More Kenyan borrowers are in default, signaling impending massive seizure of collateral


A copy of the statement, which was seen by Business Insider Africa, says in part:

“The ratio of gross non-performing loans (NPLs) to gross loans stood at 14.1% in April 2022, compared to 14.0% in February. The increases were attributable to specific challenges in the respective businesses, and the banks continued to build provisions for bad debts.”

Specifically, outstanding bad debt in Kenya stood at $4 billion (KSh473 billion) in the first quarter of 2022. Needless to point out, this is bad news for many banks in this East African countries, many of which may now have to back down. step up their loan recovery efforts through collateral seizures.

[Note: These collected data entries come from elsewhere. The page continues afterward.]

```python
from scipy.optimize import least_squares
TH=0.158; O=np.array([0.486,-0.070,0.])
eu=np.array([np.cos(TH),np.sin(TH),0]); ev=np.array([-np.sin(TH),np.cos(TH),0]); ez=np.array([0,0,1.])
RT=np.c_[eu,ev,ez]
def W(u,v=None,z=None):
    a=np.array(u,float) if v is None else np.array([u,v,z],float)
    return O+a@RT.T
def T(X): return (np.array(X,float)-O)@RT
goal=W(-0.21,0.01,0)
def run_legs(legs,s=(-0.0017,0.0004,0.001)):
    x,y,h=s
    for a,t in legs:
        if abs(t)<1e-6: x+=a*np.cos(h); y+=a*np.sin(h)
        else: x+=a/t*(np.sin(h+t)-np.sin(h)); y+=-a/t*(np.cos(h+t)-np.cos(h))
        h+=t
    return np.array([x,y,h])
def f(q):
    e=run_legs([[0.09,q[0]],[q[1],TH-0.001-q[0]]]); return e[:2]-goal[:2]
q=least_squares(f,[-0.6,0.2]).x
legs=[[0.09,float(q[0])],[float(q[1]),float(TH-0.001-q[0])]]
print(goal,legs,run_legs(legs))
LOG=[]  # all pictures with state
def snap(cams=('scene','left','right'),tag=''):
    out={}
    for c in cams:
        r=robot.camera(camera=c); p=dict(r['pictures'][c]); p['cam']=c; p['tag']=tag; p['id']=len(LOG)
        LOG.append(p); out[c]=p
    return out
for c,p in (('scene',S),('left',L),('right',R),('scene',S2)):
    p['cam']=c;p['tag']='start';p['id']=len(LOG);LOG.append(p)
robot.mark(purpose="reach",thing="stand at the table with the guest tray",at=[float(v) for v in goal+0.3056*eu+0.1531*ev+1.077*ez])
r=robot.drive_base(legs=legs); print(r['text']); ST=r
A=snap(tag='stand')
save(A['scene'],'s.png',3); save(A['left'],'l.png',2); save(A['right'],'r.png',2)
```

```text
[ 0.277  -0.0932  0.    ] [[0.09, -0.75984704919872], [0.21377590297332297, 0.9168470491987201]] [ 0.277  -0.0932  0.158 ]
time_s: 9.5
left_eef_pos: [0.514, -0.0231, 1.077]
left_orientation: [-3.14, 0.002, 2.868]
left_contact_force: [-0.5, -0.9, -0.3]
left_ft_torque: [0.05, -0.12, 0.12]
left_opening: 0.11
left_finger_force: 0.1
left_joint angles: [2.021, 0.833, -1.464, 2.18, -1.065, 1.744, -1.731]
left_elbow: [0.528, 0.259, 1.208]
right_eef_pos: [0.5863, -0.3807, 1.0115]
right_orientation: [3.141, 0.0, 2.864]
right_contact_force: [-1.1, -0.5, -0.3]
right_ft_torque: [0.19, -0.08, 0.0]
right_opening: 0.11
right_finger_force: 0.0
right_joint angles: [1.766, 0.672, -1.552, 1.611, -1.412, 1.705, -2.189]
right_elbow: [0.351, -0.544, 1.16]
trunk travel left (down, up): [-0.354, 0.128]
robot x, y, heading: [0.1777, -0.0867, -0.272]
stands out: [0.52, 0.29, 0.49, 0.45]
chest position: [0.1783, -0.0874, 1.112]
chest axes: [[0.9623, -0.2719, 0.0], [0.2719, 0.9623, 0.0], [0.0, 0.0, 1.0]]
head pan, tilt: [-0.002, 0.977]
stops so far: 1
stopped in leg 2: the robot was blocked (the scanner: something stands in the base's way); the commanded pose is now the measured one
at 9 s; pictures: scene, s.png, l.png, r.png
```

Investopedia defines non-performing loans as loans where borrowers have not repaid principal amounts and interest within a 90-day due date. This is bad for banks because when loans are classified as non-performing assets, it implies that they are no longer earning interest for banks.

In the meantime, Kenya’s apex bank said commercial banks in the country continued to build provisions for non-performing loans. Also, despite the increase in NPLs, the country’s banking sector continues to show signs of stability and resilience, “with strong liquidity and capital adequacy ratios”.

Recall that the monetary policy committee of the Central Bank of Kenya on Monday raised the interest rate to 7.50%, surprising analysts who expected members of the MPC to maintain the rate at 7%. The apex bank explained that the increase was aimed at reducing inflationary pressures in the country.